Navy SEALs are some of the toughest human beings on the planet. No doubt. “Never quit” is a mantra across Special Forces.
But many of them do quit—under circumstances many everyday people don’t.
“We get a lot of badass active-duty and former Navy SEALs and Special Forces soldiers on our courses,” Jay Carson, former Executive Director and now Instructor at the Boulder Outdoor Survival School (BOSS) told me. “We’ve noticed they often struggle and do the worst. A surprising number fail.”
Meanwhile, some of the most unassuming people finish BOSS survival courses strong. People like busy moms, middle school principals, and hippies without a hardcore bone in their body.
BOSS has been called “the toughest survival school in the world.” Instructors take a small group out into the desert of the Colorado Plateau and teach them to live off the land—for one to four weeks with only the clothes they’re wearing and a wool blanket, poncho, water bottle, knife, and a stainless-steel cup. No tents, sleeping bags, or other gear.
Today’s post explores the psychology behind why a SEAL would quit before a busy mom—and how it can help you get through challenges in your own life, whether you signed up for them or not.
We’ll cover:
The reason special operations soldiers tend to struggle on BOSS courses while a middle school principal doesn’t.
The psychological mechanisms at play, from two of the most-cited psychological researchers.

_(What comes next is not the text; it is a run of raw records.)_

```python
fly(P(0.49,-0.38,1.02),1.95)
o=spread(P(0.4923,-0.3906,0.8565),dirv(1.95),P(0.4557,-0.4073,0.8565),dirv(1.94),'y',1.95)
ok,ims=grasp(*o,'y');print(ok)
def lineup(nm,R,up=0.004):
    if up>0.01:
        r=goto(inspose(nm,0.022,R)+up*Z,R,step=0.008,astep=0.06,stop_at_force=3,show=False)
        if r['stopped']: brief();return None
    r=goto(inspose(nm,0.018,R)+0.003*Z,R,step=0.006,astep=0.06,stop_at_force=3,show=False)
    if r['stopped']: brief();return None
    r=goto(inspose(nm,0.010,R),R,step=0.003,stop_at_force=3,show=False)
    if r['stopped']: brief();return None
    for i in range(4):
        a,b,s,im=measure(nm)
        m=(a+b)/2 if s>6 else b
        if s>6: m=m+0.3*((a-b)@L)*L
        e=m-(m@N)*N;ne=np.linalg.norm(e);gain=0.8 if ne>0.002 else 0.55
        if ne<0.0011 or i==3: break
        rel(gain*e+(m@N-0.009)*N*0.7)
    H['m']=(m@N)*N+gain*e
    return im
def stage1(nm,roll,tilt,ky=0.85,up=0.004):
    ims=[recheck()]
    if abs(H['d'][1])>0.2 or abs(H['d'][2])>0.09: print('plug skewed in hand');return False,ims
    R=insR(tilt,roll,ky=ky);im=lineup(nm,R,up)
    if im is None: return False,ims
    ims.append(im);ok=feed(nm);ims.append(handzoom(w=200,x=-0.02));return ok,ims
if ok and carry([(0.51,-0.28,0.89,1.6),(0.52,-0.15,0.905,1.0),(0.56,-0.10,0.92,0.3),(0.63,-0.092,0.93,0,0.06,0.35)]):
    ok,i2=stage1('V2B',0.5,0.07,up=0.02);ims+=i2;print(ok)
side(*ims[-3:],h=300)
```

How I saw this phenomenon play out when I ran a group Misogi Challenge in Costa Rica, and how Jay Carson saw it in his own life.
What that can tell us about navigating life’s challenges.
How to build this skill on purpose, so you’re ready when life hands you a challenge you didn’t sign up for.
Quick housekeeping
In Wednesday’s post, we covered Gary Brecka and I’s disagreement about longevity on Sean Hannity’s podcast (a dive into how realistic life extension is).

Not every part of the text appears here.